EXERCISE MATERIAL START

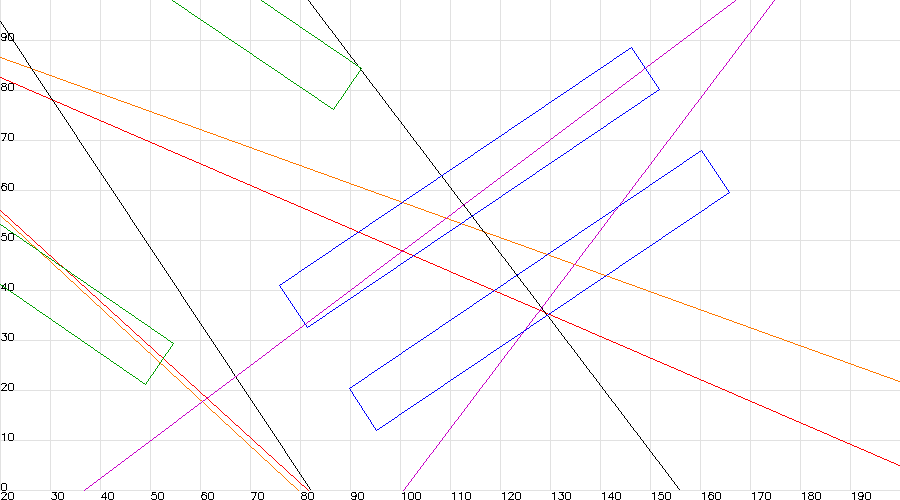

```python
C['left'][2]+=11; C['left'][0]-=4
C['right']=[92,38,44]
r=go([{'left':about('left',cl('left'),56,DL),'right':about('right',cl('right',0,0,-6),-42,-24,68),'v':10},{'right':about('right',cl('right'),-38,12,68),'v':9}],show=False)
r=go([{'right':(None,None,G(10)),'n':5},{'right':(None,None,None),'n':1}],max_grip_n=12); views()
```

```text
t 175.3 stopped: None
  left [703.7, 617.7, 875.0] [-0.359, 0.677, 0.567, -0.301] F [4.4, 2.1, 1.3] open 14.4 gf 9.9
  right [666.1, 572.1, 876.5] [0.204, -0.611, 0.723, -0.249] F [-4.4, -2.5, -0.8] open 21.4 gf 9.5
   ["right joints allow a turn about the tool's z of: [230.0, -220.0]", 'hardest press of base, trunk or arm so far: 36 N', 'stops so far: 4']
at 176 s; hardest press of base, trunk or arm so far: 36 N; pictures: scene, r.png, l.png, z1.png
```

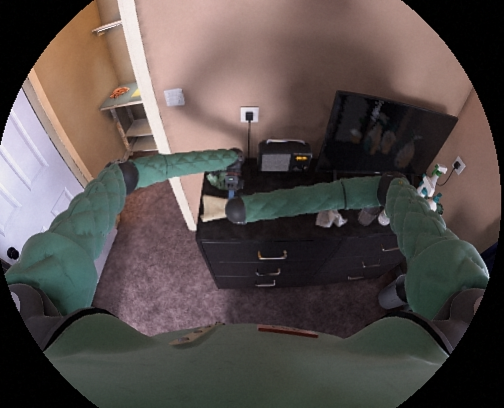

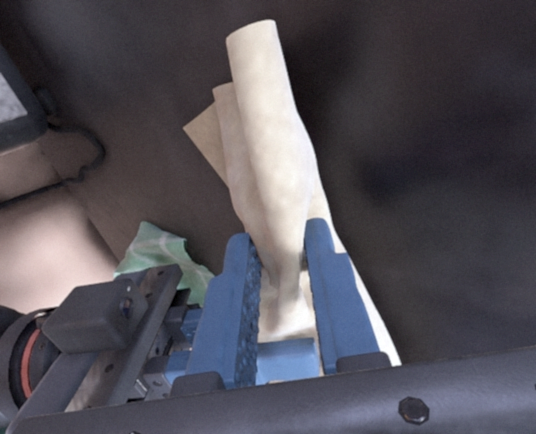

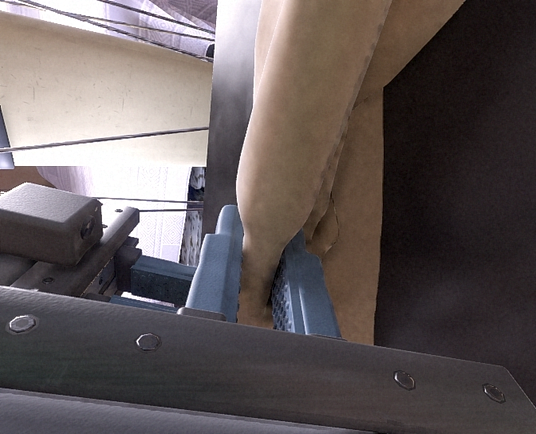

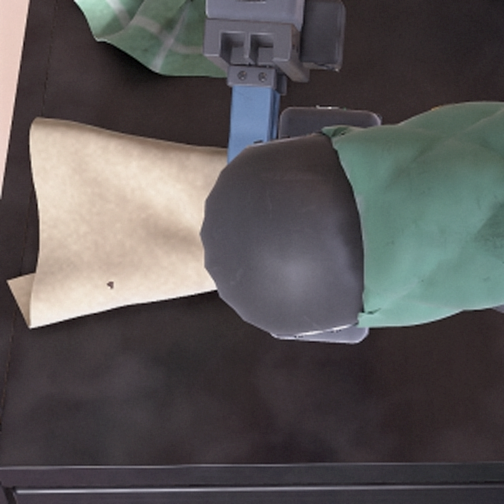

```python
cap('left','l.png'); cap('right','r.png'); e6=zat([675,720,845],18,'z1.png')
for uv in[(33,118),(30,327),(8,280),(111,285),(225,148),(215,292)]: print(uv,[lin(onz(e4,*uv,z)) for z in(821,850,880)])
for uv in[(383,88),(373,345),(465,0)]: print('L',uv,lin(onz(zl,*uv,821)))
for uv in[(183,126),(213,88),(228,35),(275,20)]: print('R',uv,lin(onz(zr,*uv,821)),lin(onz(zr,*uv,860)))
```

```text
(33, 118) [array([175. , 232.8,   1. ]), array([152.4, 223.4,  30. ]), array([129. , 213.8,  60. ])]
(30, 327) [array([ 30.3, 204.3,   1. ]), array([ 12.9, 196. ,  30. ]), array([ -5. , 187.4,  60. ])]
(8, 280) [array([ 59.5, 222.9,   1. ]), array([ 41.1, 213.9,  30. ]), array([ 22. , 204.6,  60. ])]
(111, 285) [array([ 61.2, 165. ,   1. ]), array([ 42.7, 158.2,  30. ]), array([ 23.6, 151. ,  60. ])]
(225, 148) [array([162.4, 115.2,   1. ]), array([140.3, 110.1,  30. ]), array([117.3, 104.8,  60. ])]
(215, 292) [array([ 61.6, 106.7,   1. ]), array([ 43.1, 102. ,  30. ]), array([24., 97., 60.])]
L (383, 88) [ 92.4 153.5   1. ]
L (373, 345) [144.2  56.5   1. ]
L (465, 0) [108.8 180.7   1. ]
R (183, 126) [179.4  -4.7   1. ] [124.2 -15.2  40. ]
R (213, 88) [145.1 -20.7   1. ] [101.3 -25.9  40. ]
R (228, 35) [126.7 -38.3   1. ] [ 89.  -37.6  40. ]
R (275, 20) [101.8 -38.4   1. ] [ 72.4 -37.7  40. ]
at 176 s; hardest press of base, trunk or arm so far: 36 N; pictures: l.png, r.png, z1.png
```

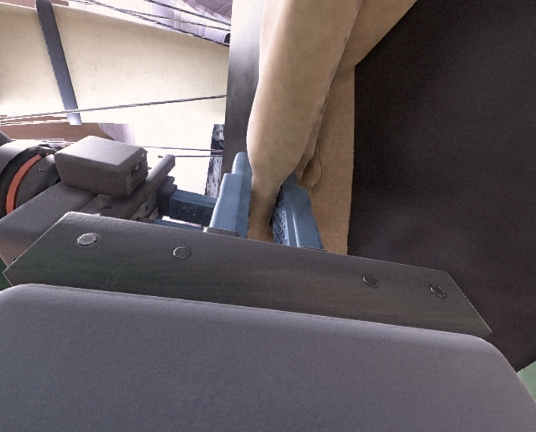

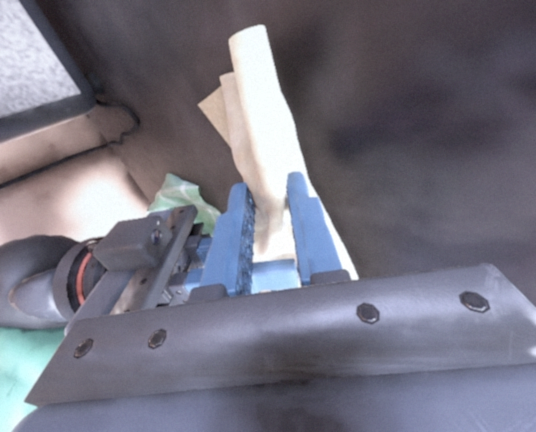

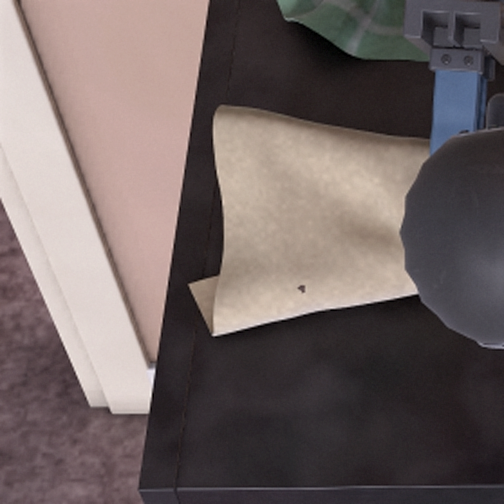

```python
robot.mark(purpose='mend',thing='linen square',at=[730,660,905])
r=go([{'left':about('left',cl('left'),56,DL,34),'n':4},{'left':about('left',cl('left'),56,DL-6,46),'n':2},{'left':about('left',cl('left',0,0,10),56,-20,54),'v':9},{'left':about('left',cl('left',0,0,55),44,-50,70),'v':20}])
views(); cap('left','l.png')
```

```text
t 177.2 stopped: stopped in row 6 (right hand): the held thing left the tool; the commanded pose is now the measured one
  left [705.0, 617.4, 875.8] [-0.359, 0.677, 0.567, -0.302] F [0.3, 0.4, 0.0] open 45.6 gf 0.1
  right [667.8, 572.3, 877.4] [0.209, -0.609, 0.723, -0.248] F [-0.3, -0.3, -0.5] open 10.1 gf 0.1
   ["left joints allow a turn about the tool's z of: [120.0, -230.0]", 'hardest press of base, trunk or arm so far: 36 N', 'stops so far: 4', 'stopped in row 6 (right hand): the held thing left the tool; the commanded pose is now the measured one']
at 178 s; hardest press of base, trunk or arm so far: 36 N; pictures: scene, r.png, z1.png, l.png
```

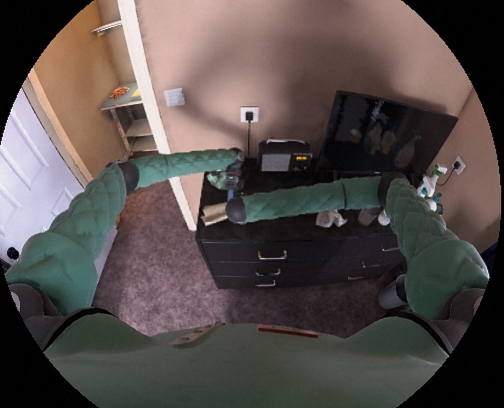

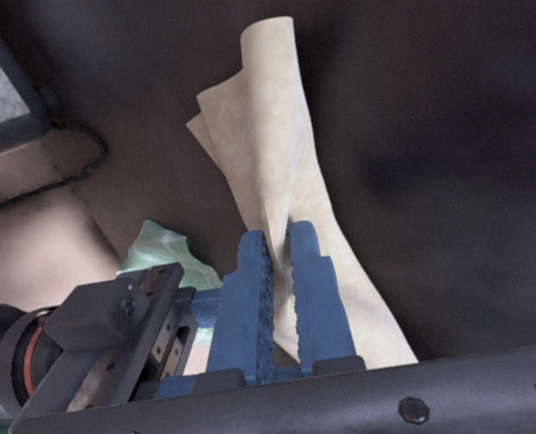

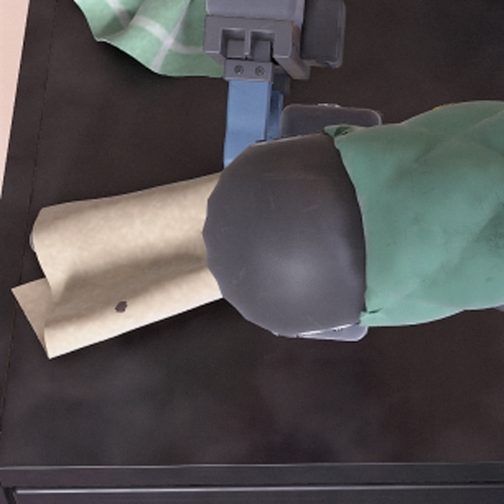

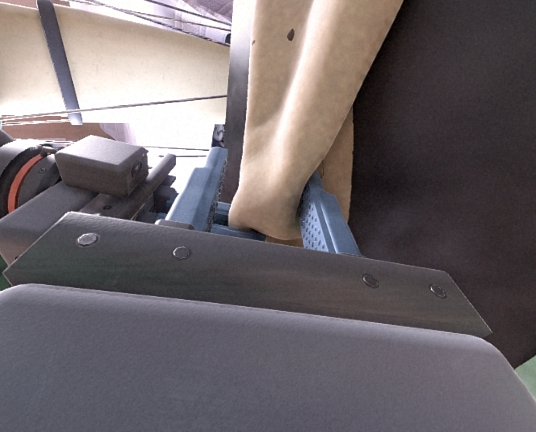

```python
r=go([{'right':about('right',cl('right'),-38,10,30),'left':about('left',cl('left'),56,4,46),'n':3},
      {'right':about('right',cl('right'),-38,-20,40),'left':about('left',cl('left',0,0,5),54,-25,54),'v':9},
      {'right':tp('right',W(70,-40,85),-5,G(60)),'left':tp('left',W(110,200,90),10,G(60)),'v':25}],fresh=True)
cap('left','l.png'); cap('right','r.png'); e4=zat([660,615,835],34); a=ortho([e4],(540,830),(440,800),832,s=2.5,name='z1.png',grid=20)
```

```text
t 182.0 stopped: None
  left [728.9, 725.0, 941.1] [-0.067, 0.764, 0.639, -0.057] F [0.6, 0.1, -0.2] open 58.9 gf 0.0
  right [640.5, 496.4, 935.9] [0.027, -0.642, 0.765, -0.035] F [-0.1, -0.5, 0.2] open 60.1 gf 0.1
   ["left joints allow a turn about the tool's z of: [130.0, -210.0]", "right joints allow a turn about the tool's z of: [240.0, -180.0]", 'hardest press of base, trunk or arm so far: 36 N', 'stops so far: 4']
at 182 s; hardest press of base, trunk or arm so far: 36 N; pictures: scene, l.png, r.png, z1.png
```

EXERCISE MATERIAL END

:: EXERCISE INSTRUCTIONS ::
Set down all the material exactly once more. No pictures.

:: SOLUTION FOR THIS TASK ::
```python
C['left'][2]+=11; C['left'][0]-=4
C['right']=[92,38,44]
r=go([{'left':about('left',cl('left'),56,DL),'right':about('right',cl('right',0,0,-6),-42,-24,68),'v':10},{'right':about('right',cl('right'),-38,12,68),'v':9}],show=False)
r=go([{'right':(None,None,G(10)),'n':5},{'right':(None,None,None),'n':1}],max_grip_n=12); views()
```

```text
t 175.3 stopped: None
  left [703.7, 617.7, 875.0] [-0.359, 0.677, 0.567, -0.301] F [4.4, 2.1, 1.3] open 14.4 gf 9.9
  right [666.1, 572.1, 876.5] [0.204, -0.611, 0.723, -0.249] F [-4.4, -2.5, -0.8] open 21.4 gf 9.5
   ["right joints allow a turn about the tool's z of: [230.0, -220.0]", 'hardest press of base, trunk or arm so far: 36 N', 'stops so far: 4']
at 176 s; hardest press of base, trunk or arm so far: 36 N; pictures: scene, r.png, l.png, z1.png
```





```python
cap('left','l.png'); cap('right','r.png'); e6=zat([675,720,845],18,'z1.png')
for uv in[(33,118),(30,327),(8,280),(111,285),(225,148),(215,292)]: print(uv,[lin(onz(e4,*uv,z)) for z in(821,850,880)])
for uv in[(383,88),(373,345),(465,0)]: print('L',uv,lin(onz(zl,*uv,821)))
for uv in[(183,126),(213,88),(228,35),(275,20)]: print('R',uv,lin(onz(zr,*uv,821)),lin(onz(zr,*uv,860)))
```

```text
(33, 118) [array([175. , 232.8,   1. ]), array([152.4, 223.4,  30. ]), array([129. , 213.8,  60. ])]
(30, 327) [array([ 30.3, 204.3,   1. ]), array([ 12.9, 196. ,  30. ]), array([ -5. , 187.4,  60. ])]
(8, 280) [array([ 59.5, 222.9,   1. ]), array([ 41.1, 213.9,  30. ]), array([ 22. , 204.6,  60. ])]
(111, 285) [array([ 61.2, 165. ,   1. ]), array([ 42.7, 158.2,  30. ]), array([ 23.6, 151. ,  60. ])]
(225, 148) [array([162.4, 115.2,   1. ]), array([140.3, 110.1,  30. ]), array([117.3, 104.8,  60. ])]
(215, 292) [array([ 61.6, 106.7,   1. ]), array([ 43.1, 102. ,  30. ]), array([24., 97., 60.])]
L (383, 88) [ 92.4 153.5   1. ]
L (373, 345) [144.2  56.5   1. ]
L (465, 0) [108.8 180.7   1. ]
R (183, 126) [179.4  -4.7   1. ] [124.2 -15.2  40. ]
R (213, 88) [145.1 -20.7   1. ] [101.3 -25.9  40. ]
R (228, 35) [126.7 -38.3   1. ] [ 89.  -37.6  40. ]
R (275, 20) [101.8 -38.4   1. ] [ 72.4 -37.7  40. ]
at 176 s; hardest press of base, trunk or arm so far: 36 N; pictures: l.png, r.png, z1.png
```




```python
robot.mark(purpose='mend',thing='linen square',at=[730,660,905])
r=go([{'left':about('left',cl('left'),56,DL,34),'n':4},{'left':about('left',cl('left'),56,DL-6,46),'n':2},{'left':about('left',cl('left',0,0,10),56,-20,54),'v':9},{'left':about('left',cl('left',0,0,55),44,-50,70),'v':20}])
views(); cap('left','l.png')
```

```text
t 177.2 stopped: stopped in row 6 (right hand): the held thing left the tool; the commanded pose is now the measured one
  left [705.0, 617.4, 875.8] [-0.359, 0.677, 0.567, -0.302] F [0.3, 0.4, 0.0] open 45.6 gf 0.1
  right [667.8, 572.3, 877.4] [0.209, -0.609, 0.723, -0.248] F [-0.3, -0.3, -0.5] open 10.1 gf 0.1
   ["left joints allow a turn about the tool's z of: [120.0, -230.0]", 'hardest press of base, trunk or arm so far: 36 N', 'stops so far: 4', 'stopped in row 6 (right hand): the held thing left the tool; the commanded pose is now the measured one']
at 178 s; hardest press of base, trunk or arm so far: 36 N; pictures: scene, r.png, z1.png, l.png
```





```python
r=go([{'right':about('right',cl('right'),-38,10,30),'left':about('left',cl('left'),56,4,46),'n':3},
      {'right':about('right',cl('right'),-38,-20,40),'left':about('left',cl('left',0,0,5),54,-25,54),'v':9},
      {'right':tp('right',W(70,-40,85),-5,G(60)),'left':tp('left',W(110,200,90),10,G(60)),'v':25}],fresh=True)
cap('left','l.png'); cap('right','r.png'); e4=zat([660,615,835],34); a=ortho([e4],(540,830),(440,800),832,s=2.5,name='z1.png',grid=20)
```

```text
t 182.0 stopped: None
  left [728.9, 725.0, 941.1] [-0.067, 0.764, 0.639, -0.057] F [0.6, 0.1, -0.2] open 58.9 gf 0.0
  right [640.5, 496.4, 935.9] [0.027, -0.642, 0.765, -0.035] F [-0.1, -0.5, 0.2] open 60.1 gf 0.1
   ["left joints allow a turn about the tool's z of: [130.0, -210.0]", "right joints allow a turn about the tool's z of: [240.0, -180.0]", 'hardest press of base, trunk or arm so far: 36 N', 'stops so far: 4']
at 182 s; hardest press of base, trunk or arm so far: 36 N; pictures: scene, l.png, r.png, z1.png
```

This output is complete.